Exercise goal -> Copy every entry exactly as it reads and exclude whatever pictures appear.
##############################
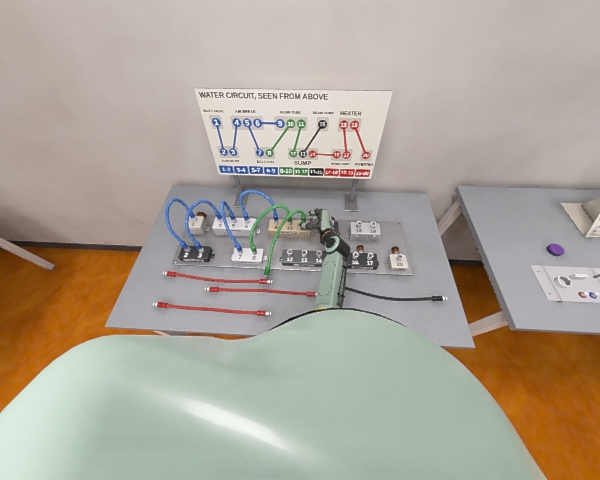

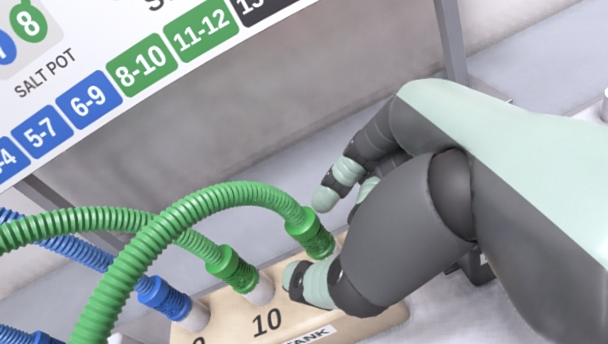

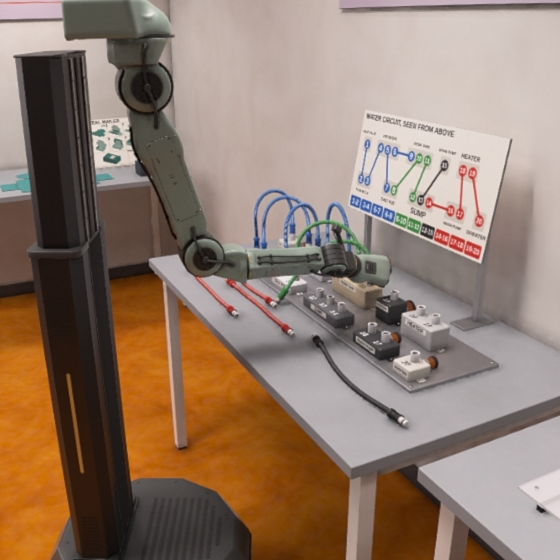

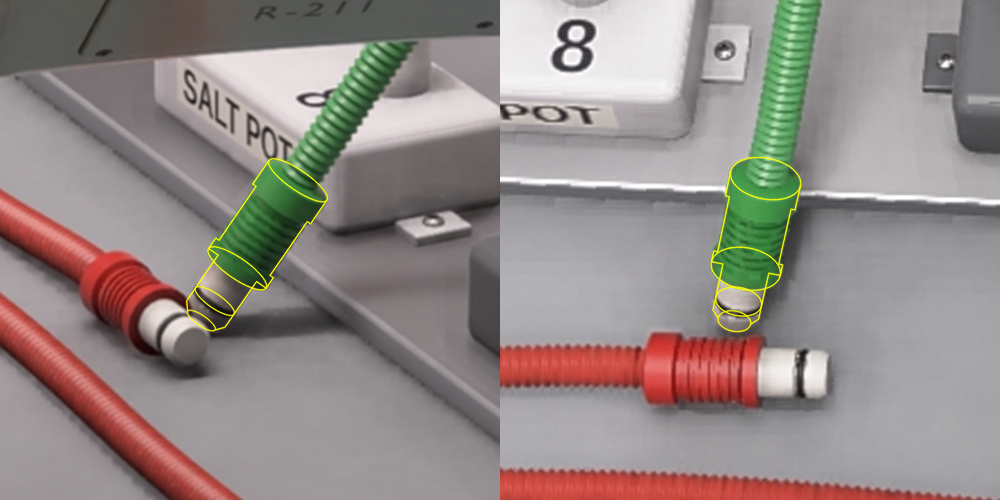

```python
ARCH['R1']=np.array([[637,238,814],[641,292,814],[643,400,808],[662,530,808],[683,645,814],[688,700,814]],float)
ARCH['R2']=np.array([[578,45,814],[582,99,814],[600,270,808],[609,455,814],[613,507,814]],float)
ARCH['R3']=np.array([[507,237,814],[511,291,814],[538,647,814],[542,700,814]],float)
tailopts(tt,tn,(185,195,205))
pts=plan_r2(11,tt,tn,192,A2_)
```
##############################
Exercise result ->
```python
ARCH['R1']=np.array([[637,238,814],[641,292,814],[643,400,808],[662,530,808],[683,645,814],[688,700,814]],float)
ARCH['R2']=np.array([[578,45,814],[582,99,814],[600,270,808],[609,455,814],[613,507,814]],float)
ARCH['R3']=np.array([[507,237,814],[511,291,814],[538,647,814],[542,700,814]],float)
tailopts(tt,tn,(185,195,205))
pts=plan_r2(11,tt,tn,192,A2_)
```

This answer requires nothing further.